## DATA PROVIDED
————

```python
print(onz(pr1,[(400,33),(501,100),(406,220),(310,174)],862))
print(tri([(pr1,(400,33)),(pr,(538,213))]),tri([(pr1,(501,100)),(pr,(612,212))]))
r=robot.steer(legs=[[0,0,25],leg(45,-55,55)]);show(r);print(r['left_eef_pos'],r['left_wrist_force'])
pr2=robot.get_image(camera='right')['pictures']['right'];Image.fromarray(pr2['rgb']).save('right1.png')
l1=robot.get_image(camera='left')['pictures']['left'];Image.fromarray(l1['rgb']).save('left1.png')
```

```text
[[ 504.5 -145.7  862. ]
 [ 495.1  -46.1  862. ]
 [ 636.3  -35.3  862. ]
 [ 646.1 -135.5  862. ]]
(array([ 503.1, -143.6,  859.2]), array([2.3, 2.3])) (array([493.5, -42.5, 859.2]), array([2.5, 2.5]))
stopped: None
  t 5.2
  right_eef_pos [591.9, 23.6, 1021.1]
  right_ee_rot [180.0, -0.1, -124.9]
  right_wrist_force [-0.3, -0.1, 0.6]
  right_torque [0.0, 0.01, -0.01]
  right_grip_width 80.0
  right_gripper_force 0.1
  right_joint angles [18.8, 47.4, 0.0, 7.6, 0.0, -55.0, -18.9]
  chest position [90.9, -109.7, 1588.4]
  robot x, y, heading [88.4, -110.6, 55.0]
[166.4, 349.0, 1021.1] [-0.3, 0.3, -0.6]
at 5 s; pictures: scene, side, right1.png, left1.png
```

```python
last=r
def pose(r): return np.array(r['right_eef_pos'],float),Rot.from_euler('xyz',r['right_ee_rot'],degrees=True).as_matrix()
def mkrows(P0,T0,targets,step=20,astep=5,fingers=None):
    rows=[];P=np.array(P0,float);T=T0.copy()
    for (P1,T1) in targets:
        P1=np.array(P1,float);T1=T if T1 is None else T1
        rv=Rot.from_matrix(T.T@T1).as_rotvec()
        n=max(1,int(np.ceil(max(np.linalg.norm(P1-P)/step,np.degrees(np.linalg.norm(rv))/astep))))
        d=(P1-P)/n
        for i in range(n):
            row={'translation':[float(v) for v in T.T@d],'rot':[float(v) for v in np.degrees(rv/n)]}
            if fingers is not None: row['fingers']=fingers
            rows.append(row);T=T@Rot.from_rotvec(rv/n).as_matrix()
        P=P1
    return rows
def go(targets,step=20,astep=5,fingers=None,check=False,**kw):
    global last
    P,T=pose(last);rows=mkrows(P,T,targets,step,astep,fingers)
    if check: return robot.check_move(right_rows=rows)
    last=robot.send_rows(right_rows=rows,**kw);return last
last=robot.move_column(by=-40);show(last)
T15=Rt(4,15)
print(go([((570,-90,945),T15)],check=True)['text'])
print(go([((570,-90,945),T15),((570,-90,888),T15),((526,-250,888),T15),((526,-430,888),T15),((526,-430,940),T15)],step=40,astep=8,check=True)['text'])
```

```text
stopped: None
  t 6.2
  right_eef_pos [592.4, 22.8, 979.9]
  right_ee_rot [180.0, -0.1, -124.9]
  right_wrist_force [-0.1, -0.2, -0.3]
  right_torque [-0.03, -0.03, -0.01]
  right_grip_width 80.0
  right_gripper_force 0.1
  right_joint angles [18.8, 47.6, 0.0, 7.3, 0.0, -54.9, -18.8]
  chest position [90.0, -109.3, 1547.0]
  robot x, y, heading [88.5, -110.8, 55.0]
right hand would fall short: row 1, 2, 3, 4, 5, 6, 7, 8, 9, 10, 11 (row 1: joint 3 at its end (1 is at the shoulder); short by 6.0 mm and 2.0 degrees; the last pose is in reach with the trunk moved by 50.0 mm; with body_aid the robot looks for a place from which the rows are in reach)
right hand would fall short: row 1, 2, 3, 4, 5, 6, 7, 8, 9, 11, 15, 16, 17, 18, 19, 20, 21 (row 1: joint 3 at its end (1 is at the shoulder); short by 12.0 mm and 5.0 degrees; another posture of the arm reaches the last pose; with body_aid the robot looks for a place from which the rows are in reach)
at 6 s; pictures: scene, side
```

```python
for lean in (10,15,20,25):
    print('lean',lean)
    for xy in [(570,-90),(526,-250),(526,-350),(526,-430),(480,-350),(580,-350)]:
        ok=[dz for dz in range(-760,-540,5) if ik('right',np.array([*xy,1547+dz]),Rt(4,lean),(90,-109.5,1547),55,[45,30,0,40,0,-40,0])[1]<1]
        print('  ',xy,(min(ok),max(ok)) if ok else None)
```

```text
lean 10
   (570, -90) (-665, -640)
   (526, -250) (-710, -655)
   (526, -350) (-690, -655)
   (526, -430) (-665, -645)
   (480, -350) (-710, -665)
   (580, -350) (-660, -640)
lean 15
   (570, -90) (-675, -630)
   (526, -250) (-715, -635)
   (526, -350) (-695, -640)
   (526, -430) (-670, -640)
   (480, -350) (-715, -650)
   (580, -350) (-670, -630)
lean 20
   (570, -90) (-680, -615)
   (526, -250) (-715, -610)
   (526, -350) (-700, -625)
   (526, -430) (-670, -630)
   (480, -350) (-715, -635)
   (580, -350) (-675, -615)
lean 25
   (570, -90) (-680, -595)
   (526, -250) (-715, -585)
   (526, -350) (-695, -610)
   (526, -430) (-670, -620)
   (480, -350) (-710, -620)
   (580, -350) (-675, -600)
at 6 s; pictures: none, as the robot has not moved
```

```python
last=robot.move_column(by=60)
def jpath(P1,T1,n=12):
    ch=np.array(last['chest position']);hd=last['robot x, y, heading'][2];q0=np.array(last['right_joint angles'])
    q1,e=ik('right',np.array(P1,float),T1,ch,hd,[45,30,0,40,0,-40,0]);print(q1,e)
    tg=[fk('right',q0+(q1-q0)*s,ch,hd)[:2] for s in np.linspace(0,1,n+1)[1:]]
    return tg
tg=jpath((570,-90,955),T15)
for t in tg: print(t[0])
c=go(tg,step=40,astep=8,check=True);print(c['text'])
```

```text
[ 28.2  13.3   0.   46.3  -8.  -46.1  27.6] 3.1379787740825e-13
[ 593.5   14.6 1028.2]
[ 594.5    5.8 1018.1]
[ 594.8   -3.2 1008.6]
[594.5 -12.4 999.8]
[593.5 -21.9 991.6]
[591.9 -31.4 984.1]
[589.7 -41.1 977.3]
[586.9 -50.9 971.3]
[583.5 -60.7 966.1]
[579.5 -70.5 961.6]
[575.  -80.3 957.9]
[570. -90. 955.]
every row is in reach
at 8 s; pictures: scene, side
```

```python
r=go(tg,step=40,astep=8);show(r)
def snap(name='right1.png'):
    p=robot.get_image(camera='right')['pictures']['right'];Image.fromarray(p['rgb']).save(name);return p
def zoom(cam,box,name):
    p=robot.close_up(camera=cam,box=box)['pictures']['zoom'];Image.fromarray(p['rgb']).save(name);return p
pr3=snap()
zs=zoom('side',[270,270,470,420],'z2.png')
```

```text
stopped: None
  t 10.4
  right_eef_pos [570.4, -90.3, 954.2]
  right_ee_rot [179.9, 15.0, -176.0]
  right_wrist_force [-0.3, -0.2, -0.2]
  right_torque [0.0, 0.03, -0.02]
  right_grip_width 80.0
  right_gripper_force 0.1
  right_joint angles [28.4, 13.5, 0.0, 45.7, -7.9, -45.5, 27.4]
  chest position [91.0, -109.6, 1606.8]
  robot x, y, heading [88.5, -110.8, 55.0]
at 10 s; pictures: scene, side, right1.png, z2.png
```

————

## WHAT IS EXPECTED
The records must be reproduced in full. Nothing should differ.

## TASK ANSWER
```python
print(onz(pr1,[(400,33),(501,100),(406,220),(310,174)],862))
print(tri([(pr1,(400,33)),(pr,(538,213))]),tri([(pr1,(501,100)),(pr,(612,212))]))
r=robot.steer(legs=[[0,0,25],leg(45,-55,55)]);show(r);print(r['left_eef_pos'],r['left_wrist_force'])
pr2=robot.get_image(camera='right')['pictures']['right'];Image.fromarray(pr2['rgb']).save('right1.png')
l1=robot.get_image(camera='left')['pictures']['left'];Image.fromarray(l1['rgb']).save('left1.png')
```

```text
[[ 504.5 -145.7  862. ]
 [ 495.1  -46.1  862. ]
 [ 636.3  -35.3  862. ]
 [ 646.1 -135.5  862. ]]
(array([ 503.1, -143.6,  859.2]), array([2.3, 2.3])) (array([493.5, -42.5, 859.2]), array([2.5, 2.5]))
stopped: None
  t 5.2
  right_eef_pos [591.9, 23.6, 1021.1]
  right_ee_rot [180.0, -0.1, -124.9]
  right_wrist_force [-0.3, -0.1, 0.6]
  right_torque [0.0, 0.01, -0.01]
  right_grip_width 80.0
  right_gripper_force 0.1
  right_joint angles [18.8, 47.4, 0.0, 7.6, 0.0, -55.0, -18.9]
  chest position [90.9, -109.7, 1588.4]
  robot x, y, heading [88.4, -110.6, 55.0]
[166.4, 349.0, 1021.1] [-0.3, 0.3, -0.6]
at 5 s; pictures: scene, side, right1.png, left1.png
```

```python
last=r
def pose(r): return np.array(r['right_eef_pos'],float),Rot.from_euler('xyz',r['right_ee_rot'],degrees=True).as_matrix()
def mkrows(P0,T0,targets,step=20,astep=5,fingers=None):
    rows=[];P=np.array(P0,float);T=T0.copy()
    for (P1,T1) in targets:
        P1=np.array(P1,float);T1=T if T1 is None else T1
        rv=Rot.from_matrix(T.T@T1).as_rotvec()
        n=max(1,int(np.ceil(max(np.linalg.norm(P1-P)/step,np.degrees(np.linalg.norm(rv))/astep))))
        d=(P1-P)/n
        for i in range(n):
            row={'translation':[float(v) for v in T.T@d],'rot':[float(v) for v in np.degrees(rv/n)]}
            if fingers is not None: row['fingers']=fingers
            rows.append(row);T=T@Rot.from_rotvec(rv/n).as_matrix()
        P=P1
    return rows
def go(targets,step=20,astep=5,fingers=None,check=False,**kw):
    global last
    P,T=pose(last);rows=mkrows(P,T,targets,step,astep,fingers)
    if check: return robot.check_move(right_rows=rows)
    last=robot.send_rows(right_rows=rows,**kw);return last
last=robot.move_column(by=-40);show(last)
T15=Rt(4,15)
print(go([((570,-90,945),T15)],check=True)['text'])
print(go([((570,-90,945),T15),((570,-90,888),T15),((526,-250,888),T15),((526,-430,888),T15),((526,-430,940),T15)],step=40,astep=8,check=True)['text'])
```

```text
stopped: None
  t 6.2
  right_eef_pos [592.4, 22.8, 979.9]
  right_ee_rot [180.0, -0.1, -124.9]
  right_wrist_force [-0.1, -0.2, -0.3]
  right_torque [-0.03, -0.03, -0.01]
  right_grip_width 80.0
  right_gripper_force 0.1
  right_joint angles [18.8, 47.6, 0.0, 7.3, 0.0, -54.9, -18.8]
  chest position [90.0, -109.3, 1547.0]
  robot x, y, heading [88.5, -110.8, 55.0]
right hand would fall short: row 1, 2, 3, 4, 5, 6, 7, 8, 9, 10, 11 (row 1: joint 3 at its end (1 is at the shoulder); short by 6.0 mm and 2.0 degrees; the last pose is in reach with the trunk moved by 50.0 mm; with body_aid the robot looks for a place from which the rows are in reach)
right hand would fall short: row 1, 2, 3, 4, 5, 6, 7, 8, 9, 11, 15, 16, 17, 18, 19, 20, 21 (row 1: joint 3 at its end (1 is at the shoulder); short by 12.0 mm and 5.0 degrees; another posture of the arm reaches the last pose; with body_aid the robot looks for a place from which the rows are in reach)
at 6 s; pictures: scene, side
```

```python
for lean in (10,15,20,25):
    print('lean',lean)
    for xy in [(570,-90),(526,-250),(526,-350),(526,-430),(480,-350),(580,-350)]:
        ok=[dz for dz in range(-760,-540,5) if ik('right',np.array([*xy,1547+dz]),Rt(4,lean),(90,-109.5,1547),55,[45,30,0,40,0,-40,0])[1]<1]
        print('  ',xy,(min(ok),max(ok)) if ok else None)
```

```text
lean 10
   (570, -90) (-665, -640)
   (526, -250) (-710, -655)
   (526, -350) (-690, -655)
   (526, -430) (-665, -645)
   (480, -350) (-710, -665)
   (580, -350) (-660, -640)
lean 15
   (570, -90) (-675, -630)
   (526, -250) (-715, -635)
   (526, -350) (-695, -640)
   (526, -430) (-670, -640)
   (480, -350) (-715, -650)
   (580, -350) (-670, -630)
lean 20
   (570, -90) (-680, -615)
   (526, -250) (-715, -610)
   (526, -350) (-700, -625)
   (526, -430) (-670, -630)
   (480, -350) (-715, -635)
   (580, -350) (-675, -615)
lean 25
   (570, -90) (-680, -595)
   (526, -250) (-715, -585)
   (526, -350) (-695, -610)
   (526, -430) (-670, -620)
   (480, -350) (-710, -620)
   (580, -350) (-675, -600)
at 6 s; pictures: none, as the robot has not moved
```

```python
last=robot.move_column(by=60)
def jpath(P1,T1,n=12):
    ch=np.array(last['chest position']);hd=last['robot x, y, heading'][2];q0=np.array(last['right_joint angles'])
    q1,e=ik('right',np.array(P1,float),T1,ch,hd,[45,30,0,40,0,-40,0]);print(q1,e)
    tg=[fk('right',q0+(q1-q0)*s,ch,hd)[:2] for s in np.linspace(0,1,n+1)[1:]]
    return tg
tg=jpath((570,-90,955),T15)
for t in tg: print(t[0])
c=go(tg,step=40,astep=8,check=True);print(c['text'])
```

```text
[ 28.2  13.3   0.   46.3  -8.  -46.1  27.6] 3.1379787740825e-13
[ 593.5   14.6 1028.2]
[ 594.5    5.8 1018.1]
[ 594.8   -3.2 1008.6]
[594.5 -12.4 999.8]
[593.5 -21.9 991.6]
[591.9 -31.4 984.1]
[589.7 -41.1 977.3]
[586.9 -50.9 971.3]
[583.5 -60.7 966.1]
[579.5 -70.5 961.6]
[575.  -80.3 957.9]
[570. -90. 955.]
every row is in reach
at 8 s; pictures: scene, side
```

```python
r=go(tg,step=40,astep=8);show(r)
def snap(name='right1.png'):
    p=robot.get_image(camera='right')['pictures']['right'];Image.fromarray(p['rgb']).save(name);return p
def zoom(cam,box,name):
    p=robot.close_up(camera=cam,box=box)['pictures']['zoom'];Image.fromarray(p['rgb']).save(name);return p
pr3=snap()
zs=zoom('side',[270,270,470,420],'z2.png')
```

```text
stopped: None
  t 10.4
  right_eef_pos [570.4, -90.3, 954.2]
  right_ee_rot [179.9, 15.0, -176.0]
  right_wrist_force [-0.3, -0.2, -0.2]
  right_torque [0.0, 0.03, -0.02]
  right_grip_width 80.0
  right_gripper_force 0.1
  right_joint angles [28.4, 13.5, 0.0, 45.7, -7.9, -45.5, 27.4]
  chest position [91.0, -109.6, 1606.8]
  robot x, y, heading [88.5, -110.8, 55.0]
at 10 s; pictures: scene, side, right1.png, z2.png
```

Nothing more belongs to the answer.